On television’s Today show, Barbara was the singer chosen for George Gershwin’s 90th birthday celebration. Her theatre background gave her an increasing interest in interpreting songs as the composers and lyricists intended: she did concerts of the works of Cole Porter, Rodgers and Hart, Arthur Schwartz, Cy Coleman, and the Gershwins, as well as cabaret appearances devoted to Kurt Weill, Jerome Kern, Johnny Mercer, and Yip Harburg. Thanks to trumpeter Richard Sudhalter, she became a major interpreter of Hoagy Carmichael over more than twenty years.
Concurrently, Barbara spent over 40 years in spiritual healing studies and instruction and was an ordained minister in the church of Actualism and even performed a marriage ceremony.

February 2001, New York, NY, the Waldorf-Astoria with Daryl Sherman and Jeanie Wilson
— Photo: Jeanie Wilson
October 2001, New York, NY — Photo: Sy Johnson
And finally, she became, belatedly but joyfully, a big band vocalist — with Bob January, Benny Goodman and, for over 20 years, with Loren Schoenberg, with whom she made several recordings.
Addendum:
Barbara’s life in Barbara’s words. But there is so much more. For instance, Barbara authored the book How To Sing Jazz (Chappell Music Publishing Co.) and sang for several years in the sixteen voice choral group The Lance Hayward Singers. She made several appearances on Marian McPartland’s Piano Jazz and did live in studio performances on David Kenney’s WBAI radio show, Everything Old Is New Again. There were London concerts in 2003 with Dick Sudhalter and 2005 with Keith Ingham at Pizza On The Park and frequent appearances at Dick Miller’s annual Music In The Cape Air jazz series at The Provincetown Art Association and Museum. For several years following the death of Edmund Anderson, Barbara was the producer of Midtown Jazz at Midday at St.
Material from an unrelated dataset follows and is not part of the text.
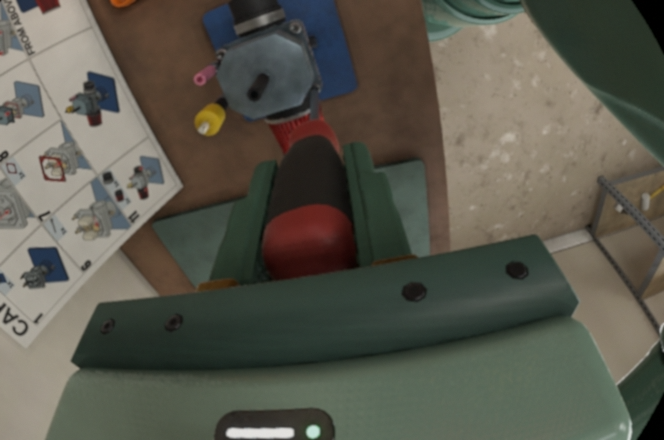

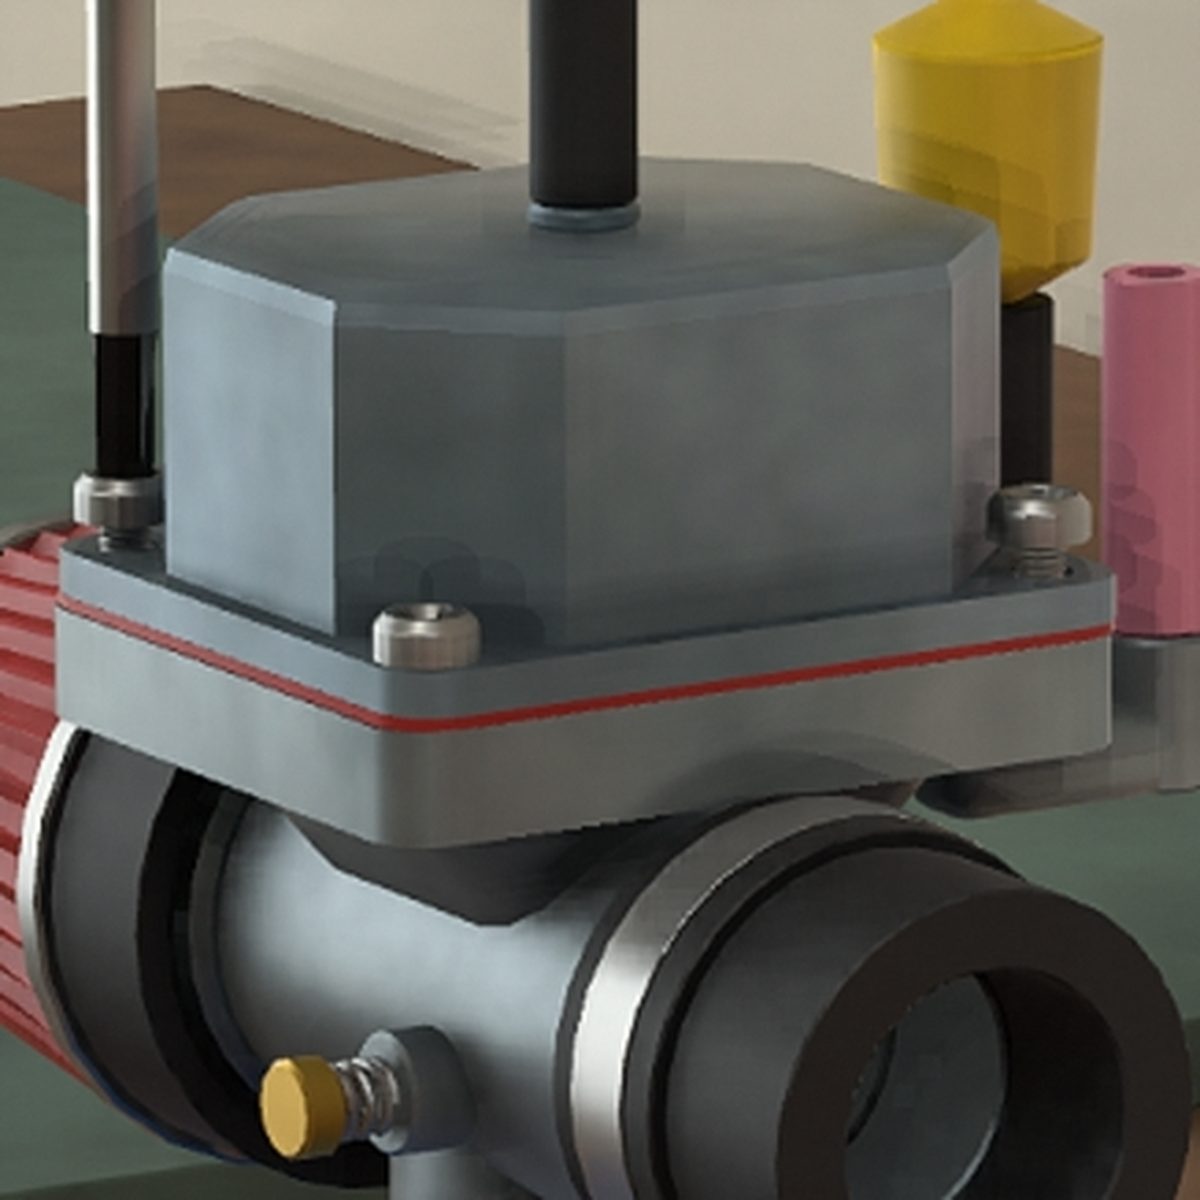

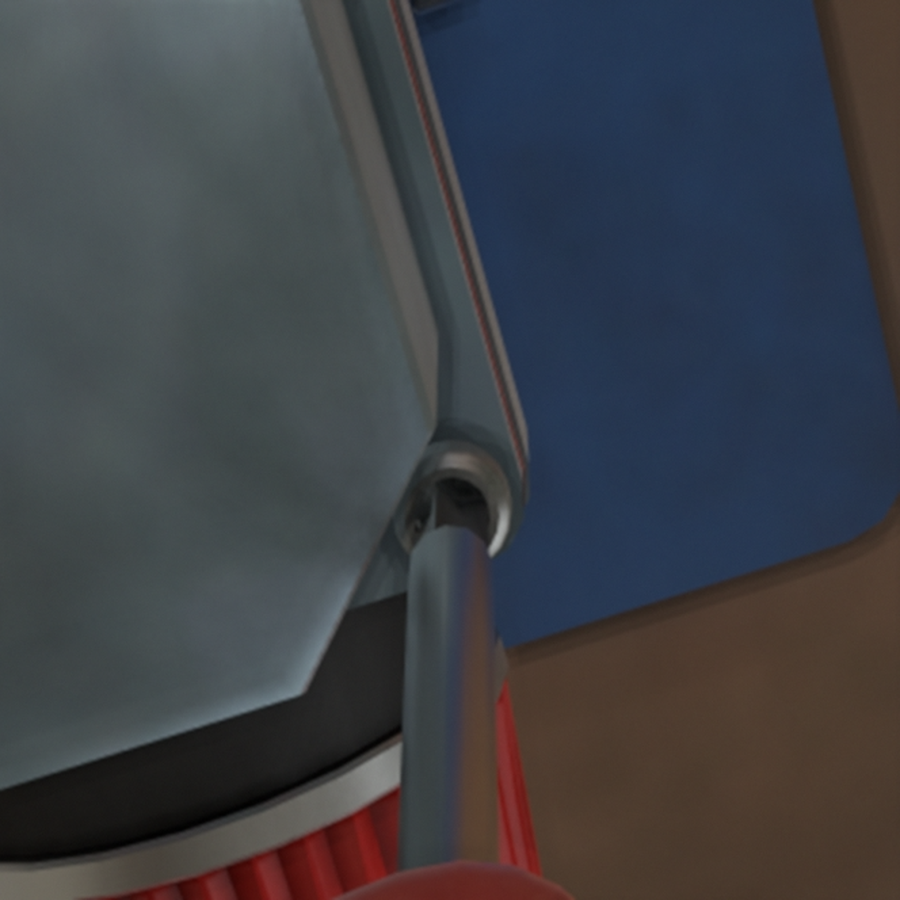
Peter’s Church in New York City. She received several Backstage Bistro awards and was a longtime member of and frequent contributor to The New York Sheet Music Society.
A probable Alzheimer’s diagnosis in the early 2000s didn’t deter Barbara — she worked up until 2006, continued recording and performing and in 2009 was awarded Wellesley College’s prestigious Alumnae Achievement Award for excellence in her field.
Barbara Lea passed away on December 26, 2011 in Raleigh, NC.